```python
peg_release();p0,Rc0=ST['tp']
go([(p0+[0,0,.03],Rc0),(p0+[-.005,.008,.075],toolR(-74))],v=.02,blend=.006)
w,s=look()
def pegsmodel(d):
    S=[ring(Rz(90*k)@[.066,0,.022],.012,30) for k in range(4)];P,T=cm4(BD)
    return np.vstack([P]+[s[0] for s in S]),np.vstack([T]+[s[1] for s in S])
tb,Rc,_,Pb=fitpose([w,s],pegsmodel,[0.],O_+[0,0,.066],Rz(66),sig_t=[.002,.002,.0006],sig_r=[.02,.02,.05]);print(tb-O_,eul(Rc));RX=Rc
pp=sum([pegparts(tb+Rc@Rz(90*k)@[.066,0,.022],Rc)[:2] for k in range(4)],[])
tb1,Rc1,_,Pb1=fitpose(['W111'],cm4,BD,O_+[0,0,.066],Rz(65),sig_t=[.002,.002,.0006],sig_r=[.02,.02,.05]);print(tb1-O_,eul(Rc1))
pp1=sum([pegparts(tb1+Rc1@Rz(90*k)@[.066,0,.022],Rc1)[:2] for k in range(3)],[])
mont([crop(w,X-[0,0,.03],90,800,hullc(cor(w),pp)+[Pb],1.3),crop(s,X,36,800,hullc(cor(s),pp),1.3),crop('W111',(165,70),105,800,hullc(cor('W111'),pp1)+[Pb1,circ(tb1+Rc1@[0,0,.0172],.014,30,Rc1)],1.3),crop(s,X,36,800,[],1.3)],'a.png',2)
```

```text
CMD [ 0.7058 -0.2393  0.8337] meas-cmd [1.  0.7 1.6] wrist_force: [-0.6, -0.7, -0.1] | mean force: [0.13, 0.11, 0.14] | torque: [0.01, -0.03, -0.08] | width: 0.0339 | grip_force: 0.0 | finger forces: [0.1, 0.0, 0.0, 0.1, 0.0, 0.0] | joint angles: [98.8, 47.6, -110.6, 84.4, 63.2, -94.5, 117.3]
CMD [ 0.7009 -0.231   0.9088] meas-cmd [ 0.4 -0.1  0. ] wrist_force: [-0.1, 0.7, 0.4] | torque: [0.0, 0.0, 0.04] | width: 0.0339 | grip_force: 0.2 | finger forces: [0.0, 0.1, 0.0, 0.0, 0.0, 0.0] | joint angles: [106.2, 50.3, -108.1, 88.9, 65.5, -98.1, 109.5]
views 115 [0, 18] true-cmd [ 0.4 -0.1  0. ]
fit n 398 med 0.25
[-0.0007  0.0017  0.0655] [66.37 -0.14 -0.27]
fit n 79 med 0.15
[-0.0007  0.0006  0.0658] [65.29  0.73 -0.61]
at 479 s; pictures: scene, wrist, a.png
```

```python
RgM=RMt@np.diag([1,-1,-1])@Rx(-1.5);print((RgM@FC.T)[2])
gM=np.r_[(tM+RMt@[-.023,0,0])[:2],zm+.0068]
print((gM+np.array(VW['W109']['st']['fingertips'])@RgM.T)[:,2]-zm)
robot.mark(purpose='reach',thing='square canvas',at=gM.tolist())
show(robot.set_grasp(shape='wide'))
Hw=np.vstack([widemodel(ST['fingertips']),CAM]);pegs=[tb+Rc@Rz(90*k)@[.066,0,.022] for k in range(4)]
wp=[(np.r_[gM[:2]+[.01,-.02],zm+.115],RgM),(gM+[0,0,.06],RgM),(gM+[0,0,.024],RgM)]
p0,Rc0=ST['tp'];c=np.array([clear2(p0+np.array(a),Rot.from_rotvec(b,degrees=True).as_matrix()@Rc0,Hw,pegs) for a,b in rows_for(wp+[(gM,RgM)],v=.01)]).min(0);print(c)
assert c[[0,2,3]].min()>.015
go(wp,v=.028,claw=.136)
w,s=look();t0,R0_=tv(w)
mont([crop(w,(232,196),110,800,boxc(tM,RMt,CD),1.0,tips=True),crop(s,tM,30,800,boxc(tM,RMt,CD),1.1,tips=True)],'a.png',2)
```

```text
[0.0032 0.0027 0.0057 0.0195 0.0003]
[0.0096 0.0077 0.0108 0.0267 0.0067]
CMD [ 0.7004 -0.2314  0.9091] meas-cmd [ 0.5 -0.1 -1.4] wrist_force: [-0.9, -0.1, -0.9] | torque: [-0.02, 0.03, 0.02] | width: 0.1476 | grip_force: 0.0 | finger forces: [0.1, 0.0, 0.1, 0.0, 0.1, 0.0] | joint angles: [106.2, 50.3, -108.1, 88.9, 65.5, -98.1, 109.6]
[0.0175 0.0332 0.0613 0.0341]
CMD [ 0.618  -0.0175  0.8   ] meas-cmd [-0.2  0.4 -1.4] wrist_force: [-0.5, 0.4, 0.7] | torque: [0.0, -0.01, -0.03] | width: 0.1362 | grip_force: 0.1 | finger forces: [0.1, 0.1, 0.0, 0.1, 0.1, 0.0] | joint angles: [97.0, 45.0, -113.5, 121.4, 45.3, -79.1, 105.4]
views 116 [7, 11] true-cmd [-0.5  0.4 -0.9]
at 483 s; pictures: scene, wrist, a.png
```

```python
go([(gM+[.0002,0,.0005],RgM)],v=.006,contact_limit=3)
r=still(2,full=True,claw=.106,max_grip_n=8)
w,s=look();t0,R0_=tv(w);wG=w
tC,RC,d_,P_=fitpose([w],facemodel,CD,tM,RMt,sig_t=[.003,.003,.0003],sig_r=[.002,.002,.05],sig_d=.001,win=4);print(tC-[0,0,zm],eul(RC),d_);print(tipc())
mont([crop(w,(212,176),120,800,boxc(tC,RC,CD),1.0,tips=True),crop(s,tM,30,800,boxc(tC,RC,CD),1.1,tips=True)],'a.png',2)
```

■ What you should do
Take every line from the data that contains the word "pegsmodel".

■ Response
def pegsmodel(d):
tb,Rc,_,Pb=fitpose([w,s],pegsmodel,[0.],O_+[0,0,.066],Rz(66),sig_t=[.002,.002,.0006],sig_r=[.02,.02,.05]);print(tb-O_,eul(Rc));RX=Rc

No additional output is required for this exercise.